17 Ağustos'u bir daha yaşamak istemiyoruz!

Abone Ol

Bundan Tam 25 yıl önce, saat 03:02’de Gölcük depremiyle yüzyüze geldik. O anın şiddetiyle sallanan bu kent, binlerce insanını toprağa verdi. O gece, binlerce kişi evsiz kaldı, kimsesiz kaldı. Hafızalarımıza kazınan bu acı, asla silinmeyecek. Peki, 25 yılda ne yaptık? Ne öğrendik? 17 Ağustos 1999’dan bu yana geçen çeyrek asırda, biz gerçekten bu felaketten bir ders alabildik mi? Ne yazık ki, koca bir “hayır”la karşı karşıyayız.

Bir yıl önce, 6 Şubat 2023’te Kahramanmaraş depremleri gerçekleşti. Yine binlerce insan hayatını kaybetti, on binlerce kişi evsiz kaldı. O dehşet anları, 1999’daki gibi tüm Türkiye’yi sarsmadı mı? Ama sormamız gereken soru şu: Neden bu felaketler yaşanıyor? Neden aynı acılar tekrar tekrar başımıza geliyor?

Kocaeli’de, bu kentin yaşayanları olarak depremin acısını en derinden hisseden bizler, gerçekten yeterli önlemler alındığını söyleyebilir miyiz? Binalar ne kadar denetleniyor? Yeni yapılan binalar gerçekten depreme dayanıklı mı? Kentsel dönüşüm çalışmaları yeterli mi? Bütün bu soruların cevapları, ne yazık ki bizleri tatmin edecek türden değil.

Ne yazık ki alınan önlemler, kentsel dönüşüm çalışmaları, denetimler hiçbir zaman yeterli olmadı. 25 yılda, çok şey değişti belki ama deprem gerçeği karşısında değişmeyen tek şey, bizim umursamazlığımız. Beton yığınları arasında sıkışıp kalan şehirlerimiz, adeta bir sonraki büyük felaketi bekler halde. Yine kaç canımızı daha gömeceğiz?

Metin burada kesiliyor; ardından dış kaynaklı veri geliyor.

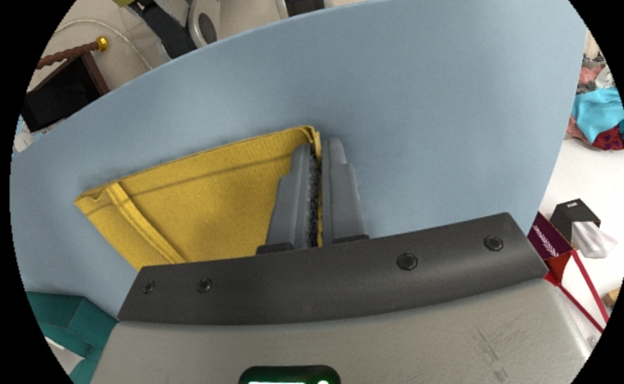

Peki, neden? Neden önlemler alınmıyor? Neden kentsel dönüşüm çalışmaları yetersiz? Deprem hazırlıkları neden hep erteleniyor? Yoksa bu ülkenin kaderi mi bu? Aynı acıları tekrar tekrar yaşayıp ders almamak mı?

Yerel yönetimlerin bu konuda ne kadar çalıştığını sorgulamak bile gereksiz hale geldi. Çünkü ortada gözle görülür bir çalışma yok. Herkes aynı soruyu soruyor: Neden biz bu kadar vurdumduymazız? Neden bir daha başımıza gelmeyecekmiş gibi yaşıyoruz? Cevap açık: Çünkü her şey, olduğu gibi bırakıldı. Değişmesi gereken hiçbir şey değişmedi.

Bu işin ciddiyetini kavrama zamanı geldi de geçiyor. Gölcük depreminden 25 yıl, Kahramanmaraş’tan ise bir yıl geçti. Ama ne yazık ki biz hâlâ yerimizde sayıyoruz. İstanbul’un, Kocaeli’nin hali ortada. Bu şehirler, adeta ölümcül bir bekleyiş içinde. Kocaeli, 17 Ağustos’u bir daha yaşamak istemiyor. Ama yaşatılacak gibi görünüyor. Çünkü kimse bu işin farkında değil. Kimse ders almıyor. Ne yerel yönetimler, ne de biz.

Sonuç olarak, artık lafı dolandırmanın zamanı geçti. Bu şehirlerin, bu ülkenin artık gerçek adımlara ihtiyacı var. Deprem hazırlıklarını ertelemek, sadece acıları ertelemektir. Unutmayalım ki, bu topraklar bir gün yeniden sallandığında, “neden önlem almadık?” sorusunun cevabı, bir enkazın altında kalmış olacak. Bu kadar basit.